Oak Trees and Shrubs of the Lowcountry
by Dennis Adams
Information Services Coordinator

Types of Local Oak Trees and Shrubs

A number of types of oak trees and shrubs are native to Beaufort and the surrounding Lowcountry. The following list comes from Manual of Vascular Flora of the Carolinas (Radford, Ahles & Bell) and Guide to Southern Trees by Ellwood S. Harrar. Height figures are given as available.

  • Bluff Oak or Bastard White Oak (Quercus austrina): Restricted to the Lowcountry and to some central areas in South Carolina, but found in some other Deep-South states; Grows in rich, moist soil near streams; Large tree.
  • Laurel Oak or Darlington Oak (Quercus laurifolia): From the coast through the Midlands, rare in Piedmont; Low ground and sandy soils near streams and swamps; Medium size to large tree (50-60 feet high, but sometimes 100 feet; trunk diameter 3-4 feet).
  • Live Oak (Quercus virginiana): Coast through Midlands; Sandy woods; Generally a medium size tree (40-50 feet high; trunk diameter 3-4 feet).
  • Myrtle Oak (Quercus myrtifolia): Restricted to Beaufort County in S.C., but also found in Georgia, Florida, Alabama and Mississippi ; Sandy pine woods and ridges (seldom found far from salt water); Large shrub or small tree (35 feet maximum height; trunk diameter 4-8 inches).
  • Post Oak (Quercus stellata): Found in most parts of the state; Dry, poor or rich soil; Small or medium-sized tree (about 50 feet high; trunk diameter 18-22 inches).
  • Running Oak (Quercus pumila): Coast through Midlands; Sandy pinelands; Shrub.
  • Scrubby Post Oak (Quercus margaretta): From the coast through Midlands; Sandy soil; Small tree or shrub.
  • Swamp Chestnut Oak (Quercus michauxi): Coast through Midlands and scattered in Piedmont; Low ground; Large tree (135 feet or higher; trunk diameter up to 8-9 feet).
  • Swamp Spanish Oak, Swamp Red Oak or Cherrybark Oak (Quercus falcata, variety Quercus pagodaefolia): Coast through parts of central S. C., but occasionally in the Piedmont; Bottom lands; Large tree (100-130 feet high; trunk diameter 3-5 feet).
  • Turkey Oak (Quercus laevis): Coast through Midlands; Poor, sandy soil; Small tree (20-30 feet high, and rarely 50-60 feet; trunk diameter 2 feet or smaller).
  • Upland Willow Oak or Blue-Jack Oak (Quercus incana): Most of coast to upper Midlands/lower Piedmont; Dry, sandy soil; Small tree.
  • Water Oak (Quercus nigra): Distributed throughout the state; Along streams and low ground; Tall, slender tree (50-80 feet high; trunk diameter 2-3 feet).
  • White Oak (Quercus alba): Throughout the state; Almost all types of soil; Large tree (80-150 feet high; trunk diameter 3-5 feet).
  • Willow Oak (Quercus phellos): Found in most of the state; Low grounds; Medium size to large tree (80-130 feet high; trunk diameter 3-6 feet).

Live Oaks

One of the old live oaks along Bay St., Beaufort
  • Live Oak (Quercus virginiana): Coast through Midlands; Sandy woods; Generally a medium size tree (40-50 feet high; trunk diameter 3-4 feet).

The Encyclopedia Britannica online web site reported that the live oak "grows rapidly on good soil but is not as long-lived as was once thought: the oldest known specimens range in age from 200 to 300 years.

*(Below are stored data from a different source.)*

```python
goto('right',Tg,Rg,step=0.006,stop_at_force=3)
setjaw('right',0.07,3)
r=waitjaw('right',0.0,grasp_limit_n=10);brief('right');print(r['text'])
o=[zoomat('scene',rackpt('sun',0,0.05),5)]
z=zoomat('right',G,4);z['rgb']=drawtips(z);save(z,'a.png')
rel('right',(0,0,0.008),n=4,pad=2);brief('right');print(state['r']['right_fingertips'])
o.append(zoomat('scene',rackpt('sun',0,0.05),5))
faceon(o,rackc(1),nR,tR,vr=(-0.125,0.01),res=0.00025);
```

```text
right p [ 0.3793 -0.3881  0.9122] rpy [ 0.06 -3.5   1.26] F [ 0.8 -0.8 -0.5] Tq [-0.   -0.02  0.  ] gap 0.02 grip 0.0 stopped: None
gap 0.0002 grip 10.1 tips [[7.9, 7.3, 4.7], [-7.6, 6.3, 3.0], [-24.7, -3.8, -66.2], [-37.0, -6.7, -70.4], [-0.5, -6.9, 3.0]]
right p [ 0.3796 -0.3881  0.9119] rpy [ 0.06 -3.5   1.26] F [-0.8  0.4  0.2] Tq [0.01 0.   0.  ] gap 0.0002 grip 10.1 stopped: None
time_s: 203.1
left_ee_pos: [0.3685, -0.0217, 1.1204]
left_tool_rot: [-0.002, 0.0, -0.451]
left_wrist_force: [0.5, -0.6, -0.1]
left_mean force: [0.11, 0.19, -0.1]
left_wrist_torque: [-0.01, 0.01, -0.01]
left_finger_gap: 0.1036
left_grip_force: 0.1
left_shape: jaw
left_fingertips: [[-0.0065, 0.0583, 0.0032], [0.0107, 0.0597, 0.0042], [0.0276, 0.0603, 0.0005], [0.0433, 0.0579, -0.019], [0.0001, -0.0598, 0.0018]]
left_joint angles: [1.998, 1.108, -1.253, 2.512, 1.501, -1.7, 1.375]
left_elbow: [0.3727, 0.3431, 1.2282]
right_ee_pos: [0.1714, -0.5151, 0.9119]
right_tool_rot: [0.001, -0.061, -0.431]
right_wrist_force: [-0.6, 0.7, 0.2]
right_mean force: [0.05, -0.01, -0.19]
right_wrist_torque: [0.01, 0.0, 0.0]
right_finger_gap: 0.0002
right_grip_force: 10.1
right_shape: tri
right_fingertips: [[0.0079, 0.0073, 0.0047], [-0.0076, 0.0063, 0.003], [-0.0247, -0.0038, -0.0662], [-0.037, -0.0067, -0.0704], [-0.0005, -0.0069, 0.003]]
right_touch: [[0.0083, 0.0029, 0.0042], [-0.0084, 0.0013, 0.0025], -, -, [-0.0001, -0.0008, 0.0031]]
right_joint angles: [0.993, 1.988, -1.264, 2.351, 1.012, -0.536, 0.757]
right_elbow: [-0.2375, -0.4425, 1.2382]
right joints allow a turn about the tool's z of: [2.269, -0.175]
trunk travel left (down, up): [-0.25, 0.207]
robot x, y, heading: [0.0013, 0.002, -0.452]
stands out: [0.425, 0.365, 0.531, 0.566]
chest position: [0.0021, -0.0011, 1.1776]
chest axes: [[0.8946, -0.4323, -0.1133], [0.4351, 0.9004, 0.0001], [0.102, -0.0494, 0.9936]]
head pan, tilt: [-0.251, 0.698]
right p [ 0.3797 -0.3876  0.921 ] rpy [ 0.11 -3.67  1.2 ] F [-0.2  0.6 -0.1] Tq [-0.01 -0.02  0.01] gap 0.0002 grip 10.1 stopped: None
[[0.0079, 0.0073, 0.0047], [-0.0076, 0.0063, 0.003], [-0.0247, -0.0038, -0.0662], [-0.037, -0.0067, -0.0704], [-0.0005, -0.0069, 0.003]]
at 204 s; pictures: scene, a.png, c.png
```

Live oak derives its name from the fact that it is evergreen and durable: lumbered or injured trees send up many sprouts, which also produce sprouts if cut themselves." A live oak 50 feet high may have a limb spread exceeding 130 feet!

One of the old live oaks along Bay St., Beaufort
(Photograph by Dennis Adams)

History and Social Life
of Beaufort County's Oaks

So grand a tree is more than the sum of its trunks and branches. Druids honored oaks as hosts of the hallowed mistletoe, and the trees have played a big role in our own society.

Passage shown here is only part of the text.